Boom 116

naar Boomoverzicht

Boom 115 < Boom 116 > Boom 117


Spaanse aak
Acer campestre



Geslacht Familie
Acer Sapindaceae
Esdoorn Zeepboomfamilie

Plantjaar: 1990 (geschat)


Beschrijving van de soort Acer campestre:

De Spaanse aak of Veldesdoorn (Acer campestre) is een plant uit de zeepboomfamilie (Sapindaceae).

De Spaanse aak is meestal een struik, zelden een boom die 10 à 12 m hoog en 10 m breed kan worden. Uitzonderlijk bereikt een boom een hoogte van 25 m. Het is een traaggroeiende soort die 200 tot 300 jaar oud kan worden.
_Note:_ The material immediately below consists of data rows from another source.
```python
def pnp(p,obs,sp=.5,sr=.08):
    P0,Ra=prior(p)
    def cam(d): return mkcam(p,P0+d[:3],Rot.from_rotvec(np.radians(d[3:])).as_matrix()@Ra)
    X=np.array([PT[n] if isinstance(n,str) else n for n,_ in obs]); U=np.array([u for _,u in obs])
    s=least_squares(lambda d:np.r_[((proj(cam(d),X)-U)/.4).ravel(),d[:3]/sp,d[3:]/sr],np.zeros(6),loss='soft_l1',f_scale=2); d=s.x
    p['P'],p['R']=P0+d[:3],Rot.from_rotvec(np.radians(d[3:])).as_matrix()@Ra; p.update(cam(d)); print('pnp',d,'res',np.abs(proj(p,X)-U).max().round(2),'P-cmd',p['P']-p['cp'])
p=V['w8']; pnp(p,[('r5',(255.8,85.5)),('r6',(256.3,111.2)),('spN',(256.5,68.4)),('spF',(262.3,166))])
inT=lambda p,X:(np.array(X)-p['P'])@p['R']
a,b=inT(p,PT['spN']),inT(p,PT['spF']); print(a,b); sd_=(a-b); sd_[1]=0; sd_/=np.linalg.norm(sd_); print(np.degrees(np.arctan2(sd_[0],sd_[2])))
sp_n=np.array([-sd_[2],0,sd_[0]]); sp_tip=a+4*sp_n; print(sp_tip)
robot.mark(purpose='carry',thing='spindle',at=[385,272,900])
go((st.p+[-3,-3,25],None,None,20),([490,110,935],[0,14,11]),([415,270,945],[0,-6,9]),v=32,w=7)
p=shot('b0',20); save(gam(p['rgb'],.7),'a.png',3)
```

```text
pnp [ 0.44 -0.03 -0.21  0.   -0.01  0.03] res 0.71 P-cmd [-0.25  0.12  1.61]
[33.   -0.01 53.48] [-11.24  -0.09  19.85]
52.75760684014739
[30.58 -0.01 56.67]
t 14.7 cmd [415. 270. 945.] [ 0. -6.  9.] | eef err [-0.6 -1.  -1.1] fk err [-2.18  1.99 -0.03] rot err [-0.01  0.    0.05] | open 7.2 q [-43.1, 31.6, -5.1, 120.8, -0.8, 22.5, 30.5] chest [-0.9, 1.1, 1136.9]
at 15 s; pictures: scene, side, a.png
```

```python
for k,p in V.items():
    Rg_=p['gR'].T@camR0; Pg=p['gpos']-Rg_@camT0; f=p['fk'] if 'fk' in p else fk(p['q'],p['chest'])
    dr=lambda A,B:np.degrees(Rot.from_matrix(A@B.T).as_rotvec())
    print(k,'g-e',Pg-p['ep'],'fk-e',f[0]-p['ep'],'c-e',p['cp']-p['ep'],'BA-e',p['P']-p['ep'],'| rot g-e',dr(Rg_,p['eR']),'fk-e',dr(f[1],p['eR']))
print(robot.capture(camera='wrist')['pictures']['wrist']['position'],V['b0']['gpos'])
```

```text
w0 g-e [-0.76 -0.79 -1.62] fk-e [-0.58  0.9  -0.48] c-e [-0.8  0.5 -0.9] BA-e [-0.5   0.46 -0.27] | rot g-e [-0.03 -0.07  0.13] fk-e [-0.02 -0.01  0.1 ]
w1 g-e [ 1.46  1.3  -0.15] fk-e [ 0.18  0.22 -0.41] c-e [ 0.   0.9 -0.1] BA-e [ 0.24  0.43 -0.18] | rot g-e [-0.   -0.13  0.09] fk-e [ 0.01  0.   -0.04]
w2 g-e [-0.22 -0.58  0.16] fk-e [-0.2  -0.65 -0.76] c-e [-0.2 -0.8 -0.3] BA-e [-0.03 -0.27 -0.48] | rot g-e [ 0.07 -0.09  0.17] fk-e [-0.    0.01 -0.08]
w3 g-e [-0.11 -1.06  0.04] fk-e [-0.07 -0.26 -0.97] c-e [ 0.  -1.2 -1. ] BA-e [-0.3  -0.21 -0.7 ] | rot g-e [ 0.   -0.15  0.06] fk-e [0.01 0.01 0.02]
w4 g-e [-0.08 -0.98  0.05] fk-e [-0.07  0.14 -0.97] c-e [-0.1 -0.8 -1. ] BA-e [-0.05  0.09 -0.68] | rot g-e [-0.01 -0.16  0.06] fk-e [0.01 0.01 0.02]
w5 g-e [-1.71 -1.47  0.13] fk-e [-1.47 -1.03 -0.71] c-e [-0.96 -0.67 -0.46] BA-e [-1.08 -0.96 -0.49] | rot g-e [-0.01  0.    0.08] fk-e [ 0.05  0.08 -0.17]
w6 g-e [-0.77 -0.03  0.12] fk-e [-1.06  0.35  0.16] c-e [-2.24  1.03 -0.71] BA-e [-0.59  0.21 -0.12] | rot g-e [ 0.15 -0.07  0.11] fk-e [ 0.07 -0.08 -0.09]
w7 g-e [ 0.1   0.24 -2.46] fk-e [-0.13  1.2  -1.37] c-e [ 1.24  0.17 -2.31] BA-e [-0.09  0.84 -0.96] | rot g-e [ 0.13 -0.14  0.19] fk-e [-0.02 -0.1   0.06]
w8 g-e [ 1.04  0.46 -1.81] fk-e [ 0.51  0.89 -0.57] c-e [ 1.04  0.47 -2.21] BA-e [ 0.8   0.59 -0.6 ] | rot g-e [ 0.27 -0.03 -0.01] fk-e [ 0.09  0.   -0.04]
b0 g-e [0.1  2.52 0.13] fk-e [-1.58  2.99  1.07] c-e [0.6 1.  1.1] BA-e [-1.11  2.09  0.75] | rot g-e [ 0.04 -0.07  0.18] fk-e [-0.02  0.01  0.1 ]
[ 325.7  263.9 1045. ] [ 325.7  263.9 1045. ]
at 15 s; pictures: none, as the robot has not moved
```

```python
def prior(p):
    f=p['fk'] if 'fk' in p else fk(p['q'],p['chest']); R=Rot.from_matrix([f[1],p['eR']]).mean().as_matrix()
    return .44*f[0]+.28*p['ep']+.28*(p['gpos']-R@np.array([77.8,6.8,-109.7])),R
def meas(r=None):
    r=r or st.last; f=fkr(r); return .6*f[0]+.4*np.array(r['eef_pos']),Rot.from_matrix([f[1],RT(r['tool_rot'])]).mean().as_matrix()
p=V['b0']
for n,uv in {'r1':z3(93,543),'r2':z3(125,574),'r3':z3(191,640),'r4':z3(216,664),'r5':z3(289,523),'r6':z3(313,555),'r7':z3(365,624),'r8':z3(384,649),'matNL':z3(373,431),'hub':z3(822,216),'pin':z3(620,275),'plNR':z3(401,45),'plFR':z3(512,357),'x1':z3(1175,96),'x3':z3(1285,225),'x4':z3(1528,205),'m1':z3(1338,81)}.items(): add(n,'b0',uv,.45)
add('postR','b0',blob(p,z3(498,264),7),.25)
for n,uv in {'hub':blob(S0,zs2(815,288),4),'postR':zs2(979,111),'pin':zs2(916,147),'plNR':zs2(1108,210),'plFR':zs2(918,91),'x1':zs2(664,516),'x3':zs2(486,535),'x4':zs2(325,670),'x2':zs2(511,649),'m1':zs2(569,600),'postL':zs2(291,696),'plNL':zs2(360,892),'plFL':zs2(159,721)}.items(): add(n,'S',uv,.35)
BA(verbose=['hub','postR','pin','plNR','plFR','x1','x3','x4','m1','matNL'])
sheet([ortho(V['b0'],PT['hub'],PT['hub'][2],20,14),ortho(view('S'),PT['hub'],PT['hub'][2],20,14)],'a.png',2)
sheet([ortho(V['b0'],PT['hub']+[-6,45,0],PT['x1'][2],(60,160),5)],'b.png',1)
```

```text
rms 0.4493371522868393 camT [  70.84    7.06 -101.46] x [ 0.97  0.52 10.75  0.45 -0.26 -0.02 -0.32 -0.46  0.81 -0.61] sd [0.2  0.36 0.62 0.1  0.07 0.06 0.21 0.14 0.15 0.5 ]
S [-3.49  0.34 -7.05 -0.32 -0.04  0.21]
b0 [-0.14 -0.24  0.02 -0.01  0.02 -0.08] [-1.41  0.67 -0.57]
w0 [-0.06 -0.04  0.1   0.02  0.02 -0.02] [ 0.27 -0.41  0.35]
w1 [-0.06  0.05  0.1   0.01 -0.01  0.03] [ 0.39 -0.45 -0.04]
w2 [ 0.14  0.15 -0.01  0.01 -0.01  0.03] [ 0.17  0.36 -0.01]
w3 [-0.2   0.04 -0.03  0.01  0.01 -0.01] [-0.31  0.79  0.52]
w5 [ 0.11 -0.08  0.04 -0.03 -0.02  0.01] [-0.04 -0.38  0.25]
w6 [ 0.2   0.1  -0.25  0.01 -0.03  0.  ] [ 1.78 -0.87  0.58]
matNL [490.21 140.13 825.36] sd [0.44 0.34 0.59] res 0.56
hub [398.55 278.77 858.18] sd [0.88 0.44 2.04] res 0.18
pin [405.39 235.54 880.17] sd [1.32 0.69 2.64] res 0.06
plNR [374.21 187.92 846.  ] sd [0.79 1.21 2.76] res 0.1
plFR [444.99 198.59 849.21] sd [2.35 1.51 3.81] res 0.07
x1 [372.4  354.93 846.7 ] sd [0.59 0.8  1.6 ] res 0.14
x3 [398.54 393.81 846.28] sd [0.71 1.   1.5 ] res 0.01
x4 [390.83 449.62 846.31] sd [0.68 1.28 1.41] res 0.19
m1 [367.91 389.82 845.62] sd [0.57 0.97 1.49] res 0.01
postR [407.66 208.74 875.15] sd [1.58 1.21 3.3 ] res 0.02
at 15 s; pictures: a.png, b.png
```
De takken zijn olijfgroen tot geelbruin en jonge takken zijn lichtbehaard. De takken vertonen vaak kurklijsten, waardoor in de winter verwarring met de gladde iep mogelijk is. In tegenstelling tot de Gladde iep zijn de knoppen echter rood en tegenoverstaand.

Het blad is veel kleiner dan van andere esdoorns en bestaat uit drie of vijf slippen, die zelf golvend tot gelobd zijn. De lobben zijn stomp, mat groen en aan de onderzijde behaard. De hoofdnerf is lichter van kleur en in de bladsteel zit melksap. In de herfst heeft de Spaanse aak een goudgele herfstkleur, maar kan in Zuid-Limburg ook rood zijn.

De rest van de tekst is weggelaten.